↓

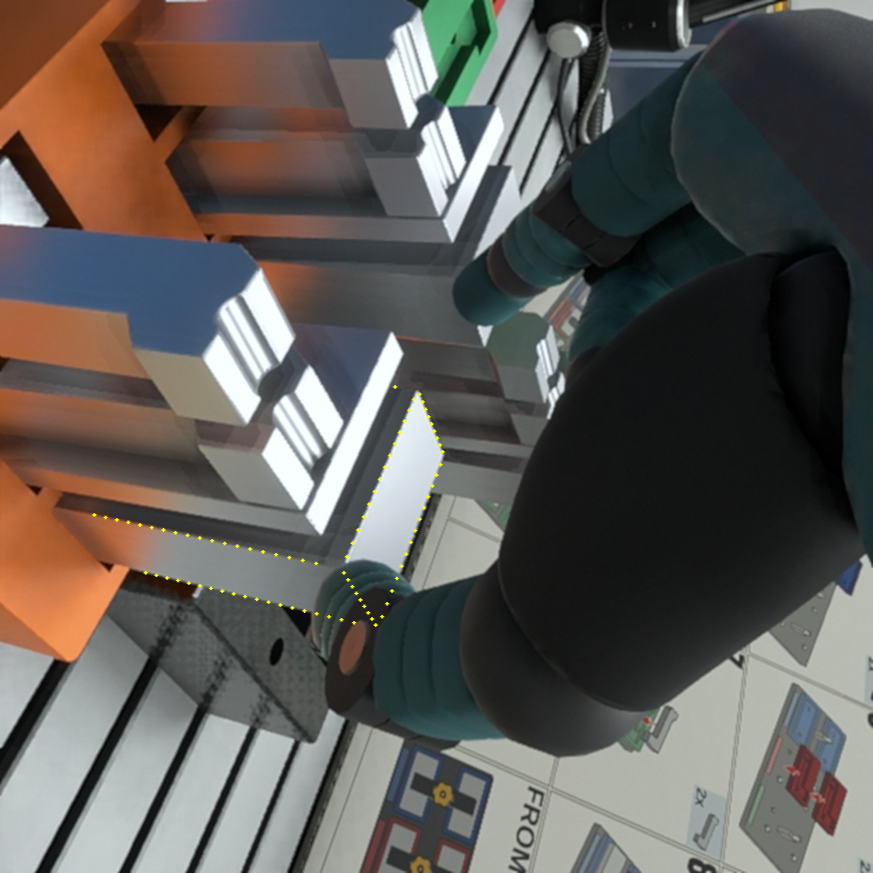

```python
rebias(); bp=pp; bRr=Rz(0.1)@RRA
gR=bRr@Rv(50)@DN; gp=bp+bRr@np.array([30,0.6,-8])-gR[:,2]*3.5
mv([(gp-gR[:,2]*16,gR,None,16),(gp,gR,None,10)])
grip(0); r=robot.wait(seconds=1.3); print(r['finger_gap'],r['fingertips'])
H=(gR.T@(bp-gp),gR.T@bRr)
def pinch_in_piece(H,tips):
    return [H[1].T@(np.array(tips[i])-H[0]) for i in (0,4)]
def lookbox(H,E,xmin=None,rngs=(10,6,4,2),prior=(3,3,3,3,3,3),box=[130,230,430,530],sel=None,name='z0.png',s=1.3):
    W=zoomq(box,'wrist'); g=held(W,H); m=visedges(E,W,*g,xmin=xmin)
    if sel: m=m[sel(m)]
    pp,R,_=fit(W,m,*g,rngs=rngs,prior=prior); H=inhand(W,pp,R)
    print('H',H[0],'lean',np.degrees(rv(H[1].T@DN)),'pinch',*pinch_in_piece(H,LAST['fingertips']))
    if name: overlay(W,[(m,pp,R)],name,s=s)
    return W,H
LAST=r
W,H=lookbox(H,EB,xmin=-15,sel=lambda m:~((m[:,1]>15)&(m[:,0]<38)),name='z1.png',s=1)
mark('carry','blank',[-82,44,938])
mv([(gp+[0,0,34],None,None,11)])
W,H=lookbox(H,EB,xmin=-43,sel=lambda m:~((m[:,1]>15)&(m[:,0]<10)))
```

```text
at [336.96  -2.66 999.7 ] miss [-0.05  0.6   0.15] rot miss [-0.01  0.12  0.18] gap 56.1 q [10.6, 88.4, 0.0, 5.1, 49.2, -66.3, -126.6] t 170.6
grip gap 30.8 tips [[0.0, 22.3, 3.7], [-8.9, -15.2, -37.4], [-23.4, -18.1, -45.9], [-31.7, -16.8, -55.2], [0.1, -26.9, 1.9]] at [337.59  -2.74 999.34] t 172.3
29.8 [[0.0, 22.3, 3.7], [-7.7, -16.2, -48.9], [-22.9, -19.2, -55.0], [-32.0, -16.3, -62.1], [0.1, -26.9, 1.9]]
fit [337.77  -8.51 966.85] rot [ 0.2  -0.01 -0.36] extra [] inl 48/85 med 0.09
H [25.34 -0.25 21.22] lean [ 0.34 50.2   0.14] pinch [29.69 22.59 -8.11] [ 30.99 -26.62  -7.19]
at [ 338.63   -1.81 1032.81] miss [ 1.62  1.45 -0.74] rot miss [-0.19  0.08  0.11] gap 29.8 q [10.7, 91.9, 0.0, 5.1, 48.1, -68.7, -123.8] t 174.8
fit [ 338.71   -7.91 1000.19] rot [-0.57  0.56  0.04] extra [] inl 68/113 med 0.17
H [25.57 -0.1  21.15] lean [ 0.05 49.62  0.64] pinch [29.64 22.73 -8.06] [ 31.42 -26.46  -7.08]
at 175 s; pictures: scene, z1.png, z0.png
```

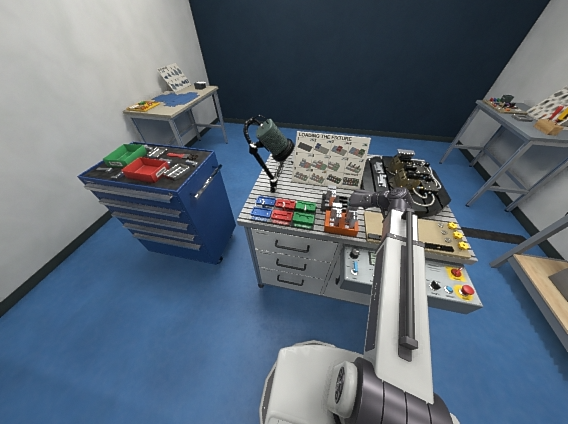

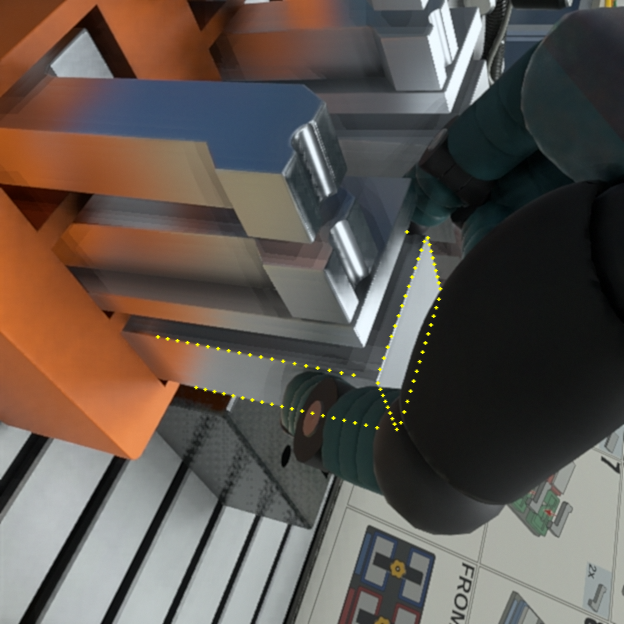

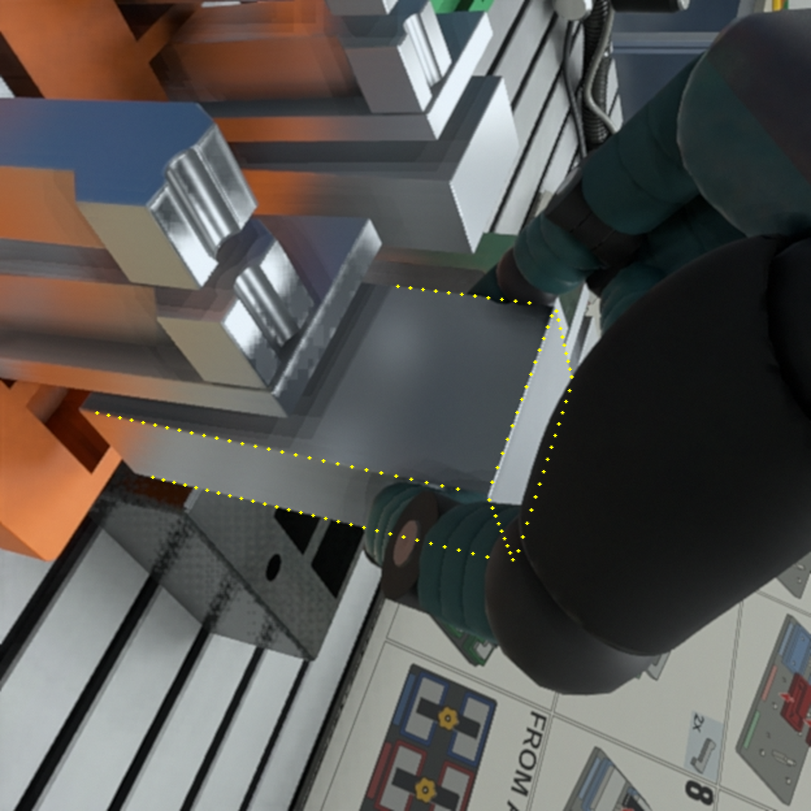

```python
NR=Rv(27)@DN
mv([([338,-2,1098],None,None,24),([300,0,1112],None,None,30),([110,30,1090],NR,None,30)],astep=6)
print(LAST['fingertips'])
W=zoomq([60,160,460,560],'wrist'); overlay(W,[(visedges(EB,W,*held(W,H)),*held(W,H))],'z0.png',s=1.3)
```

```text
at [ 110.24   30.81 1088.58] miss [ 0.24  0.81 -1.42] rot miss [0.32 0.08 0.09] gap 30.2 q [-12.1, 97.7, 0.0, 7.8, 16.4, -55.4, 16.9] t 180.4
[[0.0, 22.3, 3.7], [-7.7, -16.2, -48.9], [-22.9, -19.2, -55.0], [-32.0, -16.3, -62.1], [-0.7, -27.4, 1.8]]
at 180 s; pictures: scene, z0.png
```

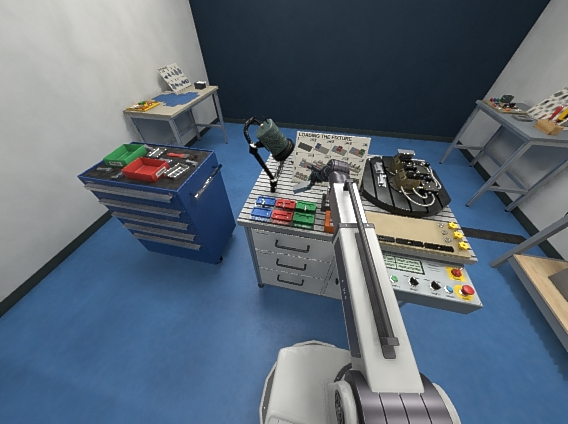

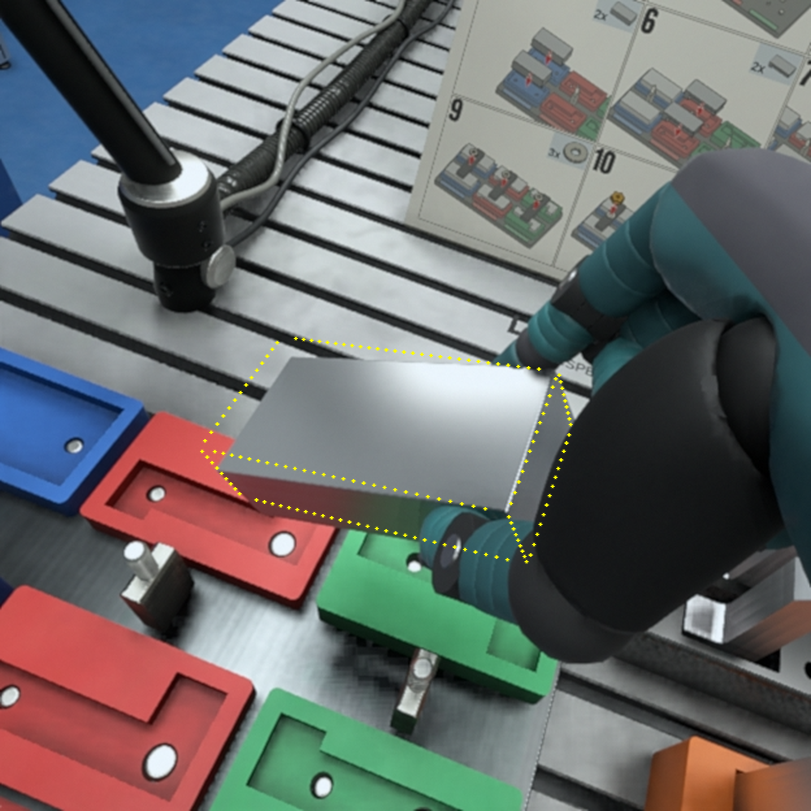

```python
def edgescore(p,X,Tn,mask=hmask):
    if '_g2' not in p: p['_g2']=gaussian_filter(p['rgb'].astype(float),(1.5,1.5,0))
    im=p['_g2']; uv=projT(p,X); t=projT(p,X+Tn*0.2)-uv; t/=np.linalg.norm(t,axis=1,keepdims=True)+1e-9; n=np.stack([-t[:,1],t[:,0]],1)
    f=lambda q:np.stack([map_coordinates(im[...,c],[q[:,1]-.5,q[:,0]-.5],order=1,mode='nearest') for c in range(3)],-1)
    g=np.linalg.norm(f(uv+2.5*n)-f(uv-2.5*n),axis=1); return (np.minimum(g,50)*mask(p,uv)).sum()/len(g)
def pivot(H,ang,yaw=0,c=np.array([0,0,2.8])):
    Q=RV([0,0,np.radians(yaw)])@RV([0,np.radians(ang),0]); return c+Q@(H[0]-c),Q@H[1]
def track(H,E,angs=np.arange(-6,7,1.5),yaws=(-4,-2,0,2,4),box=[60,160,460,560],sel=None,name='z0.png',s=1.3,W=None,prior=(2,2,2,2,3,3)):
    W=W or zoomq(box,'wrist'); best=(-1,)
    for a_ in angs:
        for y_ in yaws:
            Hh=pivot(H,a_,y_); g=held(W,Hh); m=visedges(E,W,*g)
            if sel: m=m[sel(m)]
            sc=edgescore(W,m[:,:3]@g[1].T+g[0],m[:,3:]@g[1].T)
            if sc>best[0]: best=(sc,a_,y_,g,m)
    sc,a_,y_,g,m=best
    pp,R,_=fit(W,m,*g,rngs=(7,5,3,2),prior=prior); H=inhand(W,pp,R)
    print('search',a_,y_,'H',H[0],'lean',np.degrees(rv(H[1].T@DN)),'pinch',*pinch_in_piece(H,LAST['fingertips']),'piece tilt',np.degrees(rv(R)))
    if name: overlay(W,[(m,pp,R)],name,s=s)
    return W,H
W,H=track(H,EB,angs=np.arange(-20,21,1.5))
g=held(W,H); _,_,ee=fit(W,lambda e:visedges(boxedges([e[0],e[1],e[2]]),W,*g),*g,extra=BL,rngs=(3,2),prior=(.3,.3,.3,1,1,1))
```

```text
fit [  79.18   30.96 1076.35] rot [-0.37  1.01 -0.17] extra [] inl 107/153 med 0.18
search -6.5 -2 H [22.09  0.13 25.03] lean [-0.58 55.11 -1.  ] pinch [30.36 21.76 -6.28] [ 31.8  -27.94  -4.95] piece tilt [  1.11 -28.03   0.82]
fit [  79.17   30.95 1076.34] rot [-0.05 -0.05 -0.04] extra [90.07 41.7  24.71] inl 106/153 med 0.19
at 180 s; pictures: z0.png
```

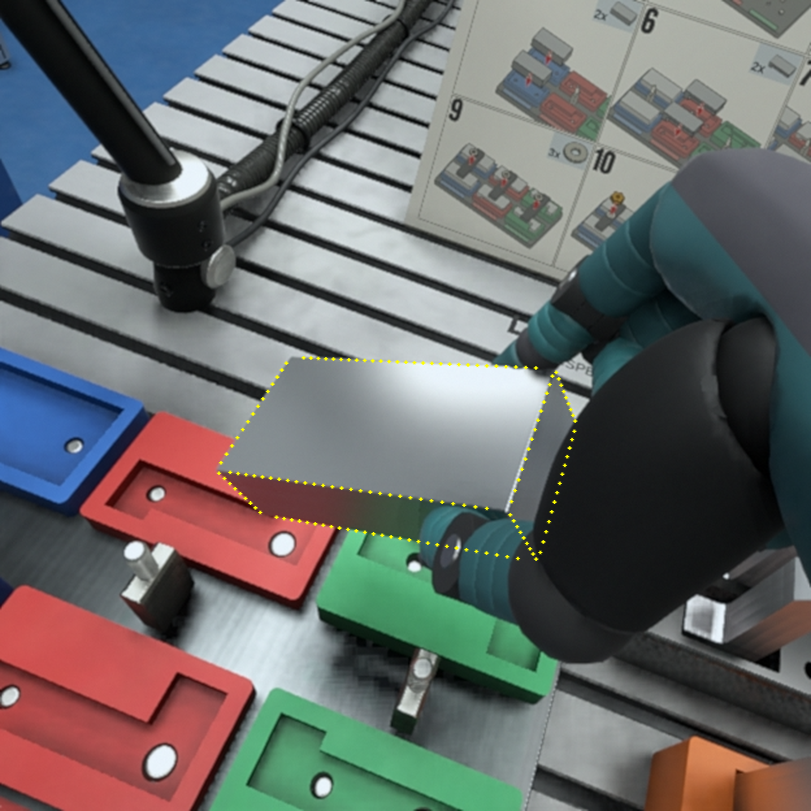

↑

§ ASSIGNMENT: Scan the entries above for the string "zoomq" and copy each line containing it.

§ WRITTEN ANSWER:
    W=zoomq(box,'wrist'); g=held(W,H); m=visedges(E,W,*g,xmin=xmin)
W=zoomq([60,160,460,560],'wrist'); overlay(W,[(visedges(EB,W,*held(W,H)),*held(W,H))],'z0.png',s=1.3)
    W=W or zoomq(box,'wrist'); best=(-1,)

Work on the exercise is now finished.